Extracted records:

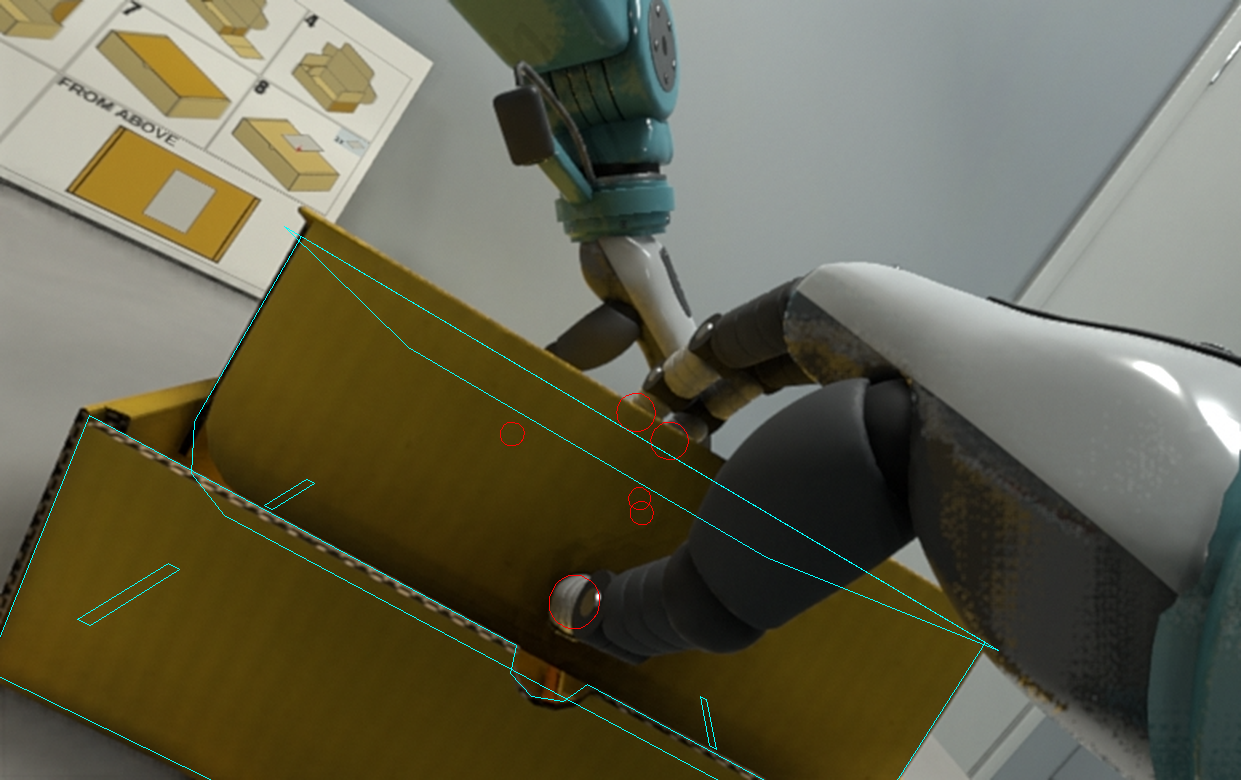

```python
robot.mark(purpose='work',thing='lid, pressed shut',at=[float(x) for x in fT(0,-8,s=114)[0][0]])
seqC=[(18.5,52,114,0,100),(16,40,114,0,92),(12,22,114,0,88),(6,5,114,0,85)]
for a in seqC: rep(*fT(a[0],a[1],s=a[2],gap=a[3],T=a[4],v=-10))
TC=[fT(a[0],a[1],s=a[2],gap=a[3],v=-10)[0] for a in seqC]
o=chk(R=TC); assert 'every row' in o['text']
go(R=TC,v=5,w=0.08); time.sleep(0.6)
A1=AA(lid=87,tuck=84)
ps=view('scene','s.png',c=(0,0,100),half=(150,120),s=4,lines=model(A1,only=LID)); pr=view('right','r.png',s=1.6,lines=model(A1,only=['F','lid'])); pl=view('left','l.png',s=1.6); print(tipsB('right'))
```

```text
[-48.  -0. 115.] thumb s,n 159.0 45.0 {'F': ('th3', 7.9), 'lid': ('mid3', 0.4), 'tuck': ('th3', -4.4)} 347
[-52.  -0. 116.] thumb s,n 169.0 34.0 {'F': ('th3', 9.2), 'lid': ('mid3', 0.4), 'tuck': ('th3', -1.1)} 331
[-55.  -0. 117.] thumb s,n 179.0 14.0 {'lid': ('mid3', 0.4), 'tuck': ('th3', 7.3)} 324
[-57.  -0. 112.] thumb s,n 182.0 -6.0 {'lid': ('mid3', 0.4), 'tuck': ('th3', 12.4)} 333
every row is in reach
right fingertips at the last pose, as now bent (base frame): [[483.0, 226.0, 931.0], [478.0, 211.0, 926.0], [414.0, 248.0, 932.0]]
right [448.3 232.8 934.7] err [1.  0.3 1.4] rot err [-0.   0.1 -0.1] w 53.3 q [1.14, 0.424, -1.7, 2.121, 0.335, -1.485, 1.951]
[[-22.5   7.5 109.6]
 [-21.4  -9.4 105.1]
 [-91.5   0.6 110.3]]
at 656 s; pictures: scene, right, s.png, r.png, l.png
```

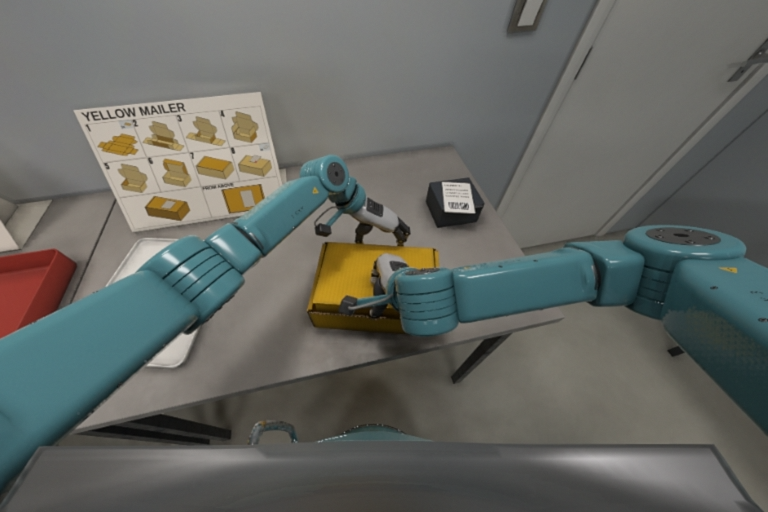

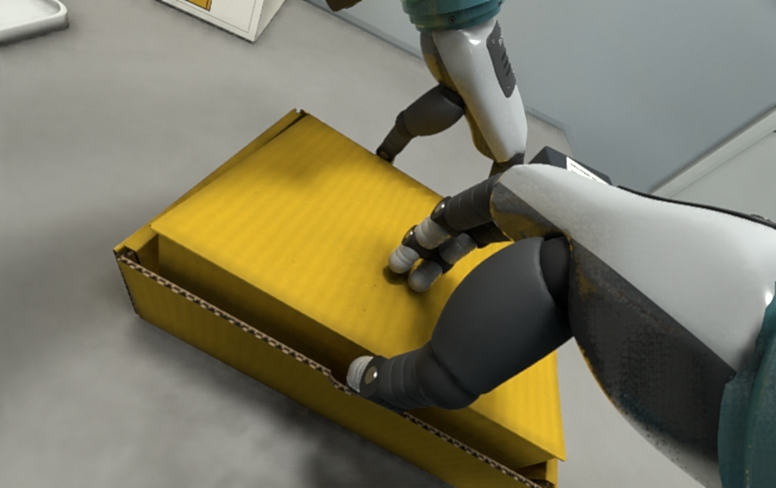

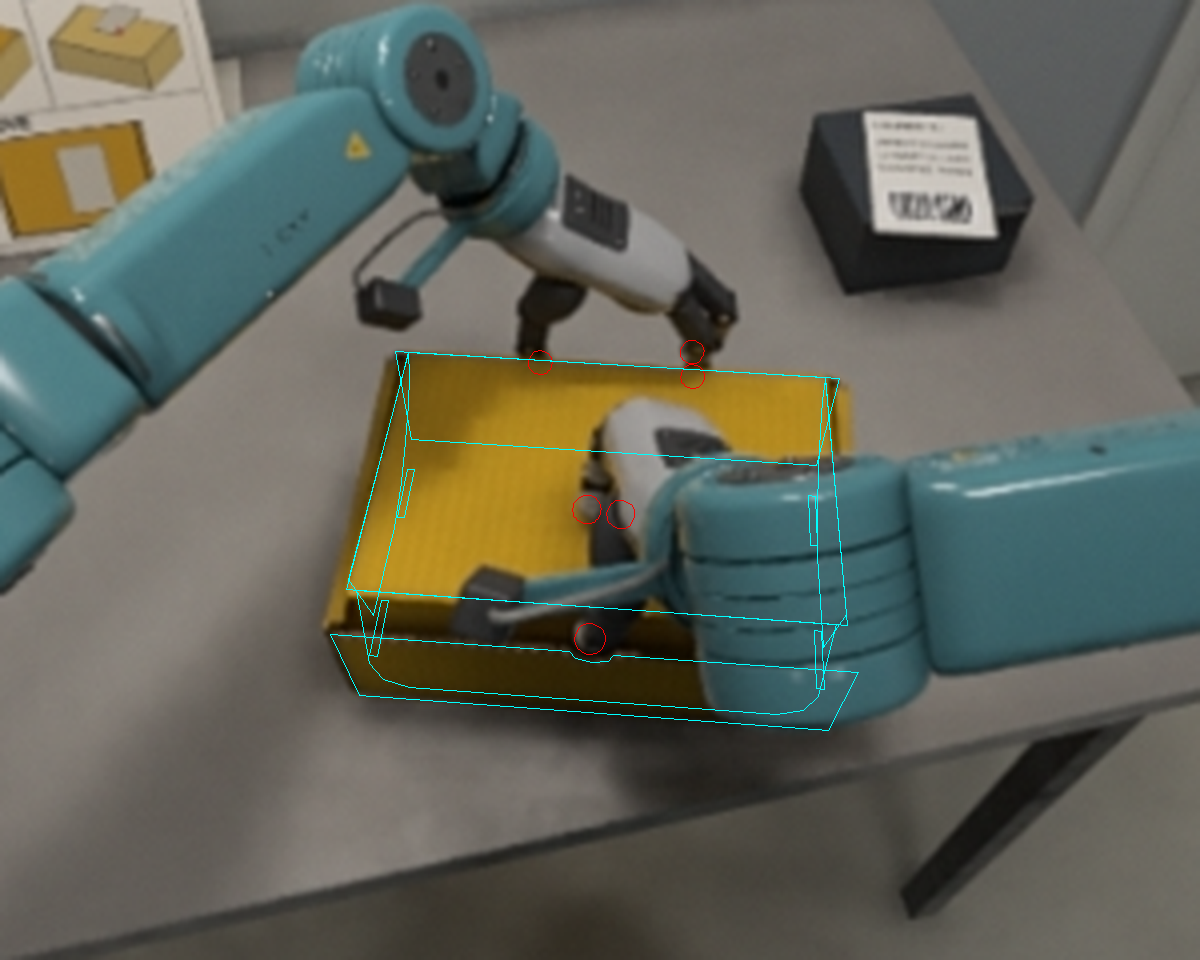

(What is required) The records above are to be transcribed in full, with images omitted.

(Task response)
```python
robot.mark(purpose='work',thing='lid, pressed shut',at=[float(x) for x in fT(0,-8,s=114)[0][0]])
seqC=[(18.5,52,114,0,100),(16,40,114,0,92),(12,22,114,0,88),(6,5,114,0,85)]
for a in seqC: rep(*fT(a[0],a[1],s=a[2],gap=a[3],T=a[4],v=-10))
TC=[fT(a[0],a[1],s=a[2],gap=a[3],v=-10)[0] for a in seqC]
o=chk(R=TC); assert 'every row' in o['text']
go(R=TC,v=5,w=0.08); time.sleep(0.6)
A1=AA(lid=87,tuck=84)
ps=view('scene','s.png',c=(0,0,100),half=(150,120),s=4,lines=model(A1,only=LID)); pr=view('right','r.png',s=1.6,lines=model(A1,only=['F','lid'])); pl=view('left','l.png',s=1.6); print(tipsB('right'))
```

```text
[-48.  -0. 115.] thumb s,n 159.0 45.0 {'F': ('th3', 7.9), 'lid': ('mid3', 0.4), 'tuck': ('th3', -4.4)} 347
[-52.  -0. 116.] thumb s,n 169.0 34.0 {'F': ('th3', 9.2), 'lid': ('mid3', 0.4), 'tuck': ('th3', -1.1)} 331
[-55.  -0. 117.] thumb s,n 179.0 14.0 {'lid': ('mid3', 0.4), 'tuck': ('th3', 7.3)} 324
[-57.  -0. 112.] thumb s,n 182.0 -6.0 {'lid': ('mid3', 0.4), 'tuck': ('th3', 12.4)} 333
every row is in reach
right fingertips at the last pose, as now bent (base frame): [[483.0, 226.0, 931.0], [478.0, 211.0, 926.0], [414.0, 248.0, 932.0]]
right [448.3 232.8 934.7] err [1.  0.3 1.4] rot err [-0.   0.1 -0.1] w 53.3 q [1.14, 0.424, -1.7, 2.121, 0.335, -1.485, 1.951]
[[-22.5   7.5 109.6]
 [-21.4  -9.4 105.1]
 [-91.5   0.6 110.3]]
at 656 s; pictures: scene, right, s.png, r.png, l.png
```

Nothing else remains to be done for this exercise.